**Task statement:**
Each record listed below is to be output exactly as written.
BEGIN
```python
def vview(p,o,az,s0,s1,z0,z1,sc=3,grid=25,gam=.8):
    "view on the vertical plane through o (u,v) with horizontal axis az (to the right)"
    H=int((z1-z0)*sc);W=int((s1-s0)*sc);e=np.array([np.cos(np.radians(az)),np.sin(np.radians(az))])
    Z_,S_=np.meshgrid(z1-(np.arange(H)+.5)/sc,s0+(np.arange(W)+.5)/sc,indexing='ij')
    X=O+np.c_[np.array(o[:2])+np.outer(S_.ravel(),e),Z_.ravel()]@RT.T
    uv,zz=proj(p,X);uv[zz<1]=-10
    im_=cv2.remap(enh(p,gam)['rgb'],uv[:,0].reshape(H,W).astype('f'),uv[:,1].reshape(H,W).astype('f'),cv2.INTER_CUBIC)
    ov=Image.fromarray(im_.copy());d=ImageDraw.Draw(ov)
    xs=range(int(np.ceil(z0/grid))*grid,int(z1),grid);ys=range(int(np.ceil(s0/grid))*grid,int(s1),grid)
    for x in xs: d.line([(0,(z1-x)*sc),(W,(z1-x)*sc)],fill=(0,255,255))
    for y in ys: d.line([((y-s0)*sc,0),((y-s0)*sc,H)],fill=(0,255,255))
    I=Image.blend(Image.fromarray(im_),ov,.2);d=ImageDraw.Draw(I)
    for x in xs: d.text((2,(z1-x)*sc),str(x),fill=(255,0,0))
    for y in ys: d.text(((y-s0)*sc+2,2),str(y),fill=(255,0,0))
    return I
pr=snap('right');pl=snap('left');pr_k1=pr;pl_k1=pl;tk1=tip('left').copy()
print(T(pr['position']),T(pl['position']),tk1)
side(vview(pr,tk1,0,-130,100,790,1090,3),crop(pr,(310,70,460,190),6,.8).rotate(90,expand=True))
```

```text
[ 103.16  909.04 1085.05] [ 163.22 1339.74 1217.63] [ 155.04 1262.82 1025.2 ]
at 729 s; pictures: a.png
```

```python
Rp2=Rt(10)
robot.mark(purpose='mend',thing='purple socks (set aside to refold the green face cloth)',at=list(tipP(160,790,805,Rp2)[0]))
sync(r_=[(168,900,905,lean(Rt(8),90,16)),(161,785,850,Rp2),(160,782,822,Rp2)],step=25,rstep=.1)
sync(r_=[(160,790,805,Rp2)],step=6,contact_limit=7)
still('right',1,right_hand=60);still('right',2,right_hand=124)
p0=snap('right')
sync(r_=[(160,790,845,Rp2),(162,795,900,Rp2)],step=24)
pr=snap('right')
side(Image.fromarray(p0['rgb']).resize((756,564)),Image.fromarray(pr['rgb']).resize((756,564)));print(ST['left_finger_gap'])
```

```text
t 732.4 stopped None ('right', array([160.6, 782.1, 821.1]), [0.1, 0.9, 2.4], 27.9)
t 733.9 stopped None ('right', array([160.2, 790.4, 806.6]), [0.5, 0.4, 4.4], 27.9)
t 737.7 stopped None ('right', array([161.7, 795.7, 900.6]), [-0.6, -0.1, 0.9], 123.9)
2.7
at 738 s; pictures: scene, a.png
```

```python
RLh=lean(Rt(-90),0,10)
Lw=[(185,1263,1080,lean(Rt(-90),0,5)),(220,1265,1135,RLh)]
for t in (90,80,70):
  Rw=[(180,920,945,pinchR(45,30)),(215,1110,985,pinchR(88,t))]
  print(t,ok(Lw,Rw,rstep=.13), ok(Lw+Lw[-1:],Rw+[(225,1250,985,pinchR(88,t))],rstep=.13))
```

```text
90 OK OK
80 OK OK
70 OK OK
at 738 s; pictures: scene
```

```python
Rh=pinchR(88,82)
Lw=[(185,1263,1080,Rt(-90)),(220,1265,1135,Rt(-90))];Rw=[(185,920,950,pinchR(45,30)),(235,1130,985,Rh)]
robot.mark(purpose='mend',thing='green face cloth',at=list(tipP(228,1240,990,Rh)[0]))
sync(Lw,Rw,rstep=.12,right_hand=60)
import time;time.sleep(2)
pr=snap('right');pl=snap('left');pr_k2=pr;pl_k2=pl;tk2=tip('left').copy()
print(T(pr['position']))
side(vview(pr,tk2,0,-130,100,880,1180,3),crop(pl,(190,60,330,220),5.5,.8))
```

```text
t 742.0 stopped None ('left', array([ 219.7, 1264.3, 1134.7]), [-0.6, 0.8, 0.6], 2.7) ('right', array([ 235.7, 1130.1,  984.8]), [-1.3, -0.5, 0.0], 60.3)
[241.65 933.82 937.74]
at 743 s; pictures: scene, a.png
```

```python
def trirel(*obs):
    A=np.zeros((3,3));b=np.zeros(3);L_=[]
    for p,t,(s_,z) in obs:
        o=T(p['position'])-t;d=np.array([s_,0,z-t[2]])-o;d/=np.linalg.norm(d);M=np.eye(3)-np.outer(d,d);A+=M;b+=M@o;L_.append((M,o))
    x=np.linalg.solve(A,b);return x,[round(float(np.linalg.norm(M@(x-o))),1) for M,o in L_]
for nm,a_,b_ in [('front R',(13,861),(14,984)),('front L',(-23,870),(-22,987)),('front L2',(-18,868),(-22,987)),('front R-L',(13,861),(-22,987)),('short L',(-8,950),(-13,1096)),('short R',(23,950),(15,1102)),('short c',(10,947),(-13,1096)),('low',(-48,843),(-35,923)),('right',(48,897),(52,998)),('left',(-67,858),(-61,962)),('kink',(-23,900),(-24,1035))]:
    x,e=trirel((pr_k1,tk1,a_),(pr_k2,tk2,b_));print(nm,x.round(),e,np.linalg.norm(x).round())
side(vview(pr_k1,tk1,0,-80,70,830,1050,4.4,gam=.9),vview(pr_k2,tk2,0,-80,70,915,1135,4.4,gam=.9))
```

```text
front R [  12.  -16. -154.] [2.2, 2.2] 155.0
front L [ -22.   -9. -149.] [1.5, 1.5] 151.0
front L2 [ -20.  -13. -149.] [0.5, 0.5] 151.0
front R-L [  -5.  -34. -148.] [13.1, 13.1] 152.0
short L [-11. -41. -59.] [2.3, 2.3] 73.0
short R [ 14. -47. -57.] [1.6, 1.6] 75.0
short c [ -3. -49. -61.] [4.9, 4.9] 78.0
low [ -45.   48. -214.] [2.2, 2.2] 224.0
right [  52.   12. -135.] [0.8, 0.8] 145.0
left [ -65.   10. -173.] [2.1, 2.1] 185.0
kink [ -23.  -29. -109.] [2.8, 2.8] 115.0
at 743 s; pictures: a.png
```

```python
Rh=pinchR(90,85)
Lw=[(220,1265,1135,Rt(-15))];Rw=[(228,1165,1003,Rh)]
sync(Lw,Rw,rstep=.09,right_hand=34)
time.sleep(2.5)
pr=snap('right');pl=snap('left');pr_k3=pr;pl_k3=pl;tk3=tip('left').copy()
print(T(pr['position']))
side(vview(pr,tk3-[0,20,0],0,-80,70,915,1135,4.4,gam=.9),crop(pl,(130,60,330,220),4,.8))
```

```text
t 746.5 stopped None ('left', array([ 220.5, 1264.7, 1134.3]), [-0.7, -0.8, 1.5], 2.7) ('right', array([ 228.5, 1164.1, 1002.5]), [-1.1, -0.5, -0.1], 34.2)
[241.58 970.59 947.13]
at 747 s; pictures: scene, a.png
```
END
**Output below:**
```python
def vview(p,o,az,s0,s1,z0,z1,sc=3,grid=25,gam=.8):
    "view on the vertical plane through o (u,v) with horizontal axis az (to the right)"
    H=int((z1-z0)*sc);W=int((s1-s0)*sc);e=np.array([np.cos(np.radians(az)),np.sin(np.radians(az))])
    Z_,S_=np.meshgrid(z1-(np.arange(H)+.5)/sc,s0+(np.arange(W)+.5)/sc,indexing='ij')
    X=O+np.c_[np.array(o[:2])+np.outer(S_.ravel(),e),Z_.ravel()]@RT.T
    uv,zz=proj(p,X);uv[zz<1]=-10
    im_=cv2.remap(enh(p,gam)['rgb'],uv[:,0].reshape(H,W).astype('f'),uv[:,1].reshape(H,W).astype('f'),cv2.INTER_CUBIC)
    ov=Image.fromarray(im_.copy());d=ImageDraw.Draw(ov)
    xs=range(int(np.ceil(z0/grid))*grid,int(z1),grid);ys=range(int(np.ceil(s0/grid))*grid,int(s1),grid)
    for x in xs: d.line([(0,(z1-x)*sc),(W,(z1-x)*sc)],fill=(0,255,255))
    for y in ys: d.line([((y-s0)*sc,0),((y-s0)*sc,H)],fill=(0,255,255))
    I=Image.blend(Image.fromarray(im_),ov,.2);d=ImageDraw.Draw(I)
    for x in xs: d.text((2,(z1-x)*sc),str(x),fill=(255,0,0))
    for y in ys: d.text(((y-s0)*sc+2,2),str(y),fill=(255,0,0))
    return I
pr=snap('right');pl=snap('left');pr_k1=pr;pl_k1=pl;tk1=tip('left').copy()
print(T(pr['position']),T(pl['position']),tk1)
side(vview(pr,tk1,0,-130,100,790,1090,3),crop(pr,(310,70,460,190),6,.8).rotate(90,expand=True))
```

```text
[ 103.16  909.04 1085.05] [ 163.22 1339.74 1217.63] [ 155.04 1262.82 1025.2 ]
at 729 s; pictures: a.png
```

```python
Rp2=Rt(10)
robot.mark(purpose='mend',thing='purple socks (set aside to refold the green face cloth)',at=list(tipP(160,790,805,Rp2)[0]))
sync(r_=[(168,900,905,lean(Rt(8),90,16)),(161,785,850,Rp2),(160,782,822,Rp2)],step=25,rstep=.1)
sync(r_=[(160,790,805,Rp2)],step=6,contact_limit=7)
still('right',1,right_hand=60);still('right',2,right_hand=124)
p0=snap('right')
sync(r_=[(160,790,845,Rp2),(162,795,900,Rp2)],step=24)
pr=snap('right')
side(Image.fromarray(p0['rgb']).resize((756,564)),Image.fromarray(pr['rgb']).resize((756,564)));print(ST['left_finger_gap'])
```

```text
t 732.4 stopped None ('right', array([160.6, 782.1, 821.1]), [0.1, 0.9, 2.4], 27.9)
t 733.9 stopped None ('right', array([160.2, 790.4, 806.6]), [0.5, 0.4, 4.4], 27.9)
t 737.7 stopped None ('right', array([161.7, 795.7, 900.6]), [-0.6, -0.1, 0.9], 123.9)
2.7
at 738 s; pictures: scene, a.png
```

```python
RLh=lean(Rt(-90),0,10)
Lw=[(185,1263,1080,lean(Rt(-90),0,5)),(220,1265,1135,RLh)]
for t in (90,80,70):
  Rw=[(180,920,945,pinchR(45,30)),(215,1110,985,pinchR(88,t))]
  print(t,ok(Lw,Rw,rstep=.13), ok(Lw+Lw[-1:],Rw+[(225,1250,985,pinchR(88,t))],rstep=.13))
```

```text
90 OK OK
80 OK OK
70 OK OK
at 738 s; pictures: scene
```

```python
Rh=pinchR(88,82)
Lw=[(185,1263,1080,Rt(-90)),(220,1265,1135,Rt(-90))];Rw=[(185,920,950,pinchR(45,30)),(235,1130,985,Rh)]
robot.mark(purpose='mend',thing='green face cloth',at=list(tipP(228,1240,990,Rh)[0]))
sync(Lw,Rw,rstep=.12,right_hand=60)
import time;time.sleep(2)
pr=snap('right');pl=snap('left');pr_k2=pr;pl_k2=pl;tk2=tip('left').copy()
print(T(pr['position']))
side(vview(pr,tk2,0,-130,100,880,1180,3),crop(pl,(190,60,330,220),5.5,.8))
```

```text
t 742.0 stopped None ('left', array([ 219.7, 1264.3, 1134.7]), [-0.6, 0.8, 0.6], 2.7) ('right', array([ 235.7, 1130.1,  984.8]), [-1.3, -0.5, 0.0], 60.3)
[241.65 933.82 937.74]
at 743 s; pictures: scene, a.png
```

```python
def trirel(*obs):
    A=np.zeros((3,3));b=np.zeros(3);L_=[]
    for p,t,(s_,z) in obs:
        o=T(p['position'])-t;d=np.array([s_,0,z-t[2]])-o;d/=np.linalg.norm(d);M=np.eye(3)-np.outer(d,d);A+=M;b+=M@o;L_.append((M,o))
    x=np.linalg.solve(A,b);return x,[round(float(np.linalg.norm(M@(x-o))),1) for M,o in L_]
for nm,a_,b_ in [('front R',(13,861),(14,984)),('front L',(-23,870),(-22,987)),('front L2',(-18,868),(-22,987)),('front R-L',(13,861),(-22,987)),('short L',(-8,950),(-13,1096)),('short R',(23,950),(15,1102)),('short c',(10,947),(-13,1096)),('low',(-48,843),(-35,923)),('right',(48,897),(52,998)),('left',(-67,858),(-61,962)),('kink',(-23,900),(-24,1035))]:
    x,e=trirel((pr_k1,tk1,a_),(pr_k2,tk2,b_));print(nm,x.round(),e,np.linalg.norm(x).round())
side(vview(pr_k1,tk1,0,-80,70,830,1050,4.4,gam=.9),vview(pr_k2,tk2,0,-80,70,915,1135,4.4,gam=.9))
```

```text
front R [  12.  -16. -154.] [2.2, 2.2] 155.0
front L [ -22.   -9. -149.] [1.5, 1.5] 151.0
front L2 [ -20.  -13. -149.] [0.5, 0.5] 151.0
front R-L [  -5.  -34. -148.] [13.1, 13.1] 152.0
short L [-11. -41. -59.] [2.3, 2.3] 73.0
short R [ 14. -47. -57.] [1.6, 1.6] 75.0
short c [ -3. -49. -61.] [4.9, 4.9] 78.0
low [ -45.   48. -214.] [2.2, 2.2] 224.0
right [  52.   12. -135.] [0.8, 0.8] 145.0
left [ -65.   10. -173.] [2.1, 2.1] 185.0
kink [ -23.  -29. -109.] [2.8, 2.8] 115.0
at 743 s; pictures: a.png
```

```python
Rh=pinchR(90,85)
Lw=[(220,1265,1135,Rt(-15))];Rw=[(228,1165,1003,Rh)]
sync(Lw,Rw,rstep=.09,right_hand=34)
time.sleep(2.5)
pr=snap('right');pl=snap('left');pr_k3=pr;pl_k3=pl;tk3=tip('left').copy()
print(T(pr['position']))
side(vview(pr,tk3-[0,20,0],0,-80,70,915,1135,4.4,gam=.9),crop(pl,(130,60,330,220),4,.8))
```

```text
t 746.5 stopped None ('left', array([ 220.5, 1264.7, 1134.3]), [-0.7, -0.8, 1.5], 2.7) ('right', array([ 228.5, 1164.1, 1002.5]), [-1.1, -0.5, -0.1], 34.2)
[241.58 970.59 947.13]
at 747 s; pictures: scene, a.png
```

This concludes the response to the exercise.